Interestingly, group II introns can also cause gene silencing in eukaryotic cells (Chalamcharla et al., 2010; Zerbato et al., 2013). Here, EBS-IBS-based intron-mRNA interactions shut down nuclear gene expression (Qu et al., 2014). Taken together, we conclude that group II introns are inherent and general inhibitors of gene expression.
How the mRNA level is controlled by the intron
By using the in trans system, we revealed that through RNA-RNA interactions, the spliced intron can retarget the mRNA in the cell (Figures 6–7, Figure 6—figure supplement 1 and 2). The intron’s ribozyme activities include reverse splicing into the spliced mRNA, and the SER reaction. Because forward splicing is usually favored in the cell, based on the high splicing efficiency shown in Figure 1B, Figure 1—figure supplements 1–2, we speculate that reverse splicing accounts for a relatively small portion of mRNA loss. Additionally, a robust SER, which was also revealed in the in cis system (Figure 6C), splits the 5′-exon from the mRNA, and the free 3′-exon appears to be degraded (Figure 8A).
Although group II introns commonly invade DNA sequences, targeting RNA in vivo has not been previously described.
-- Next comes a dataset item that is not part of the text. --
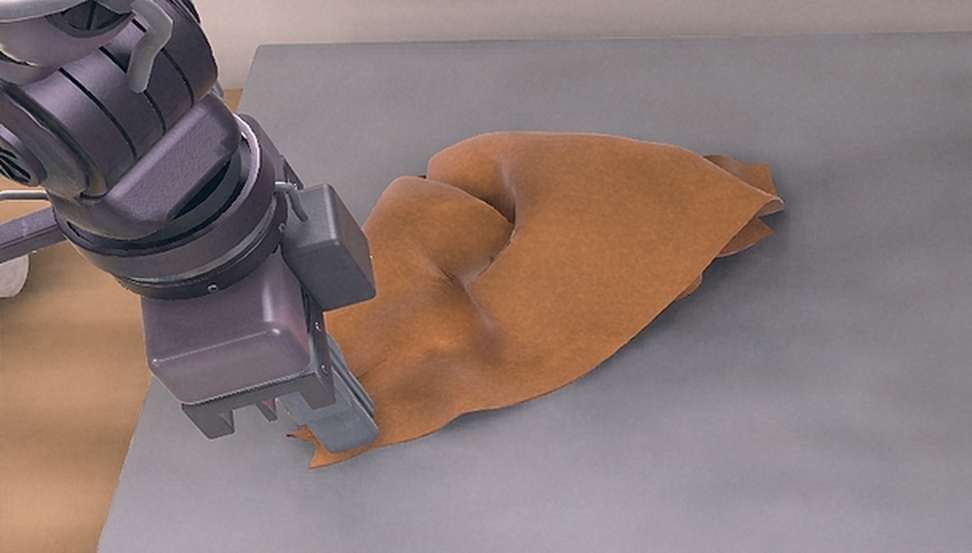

However, RNP invasion of DNA is a relatively unfavorable event (Aizawa et al., 2003), which makes it tempting to speculate that the RNA SER and subsequent RNA degradation may favor DNA invasion and retromobility.
The RNA decay study with rifampicin indicated slower mRNA degradation in the Int+ cell (Figure 1—figure supplement 3). However, this result may be misleading as the residual RNA that escapes intron targeting may be a more stable fraction. Alternatively, the intron may act as ribosomes do on bacterial mRNA, providing a ‘protective barrier’ by binding the mRNA that escapes degradative attack by the group II intron (Deana and Belasco, 2005). Additionally, enhanced stability may be a reflection of the reciprocal relationship between the stability and concentration of bacterial mRNAs (Nouaille et al., 2017), such that lower mRNA levels in the Int+ cell, would lead to higher stability of the mRNA. Whichever mechanism underlies the phenomenon, the consequence is that a fraction of the mRNA is maintained for translation.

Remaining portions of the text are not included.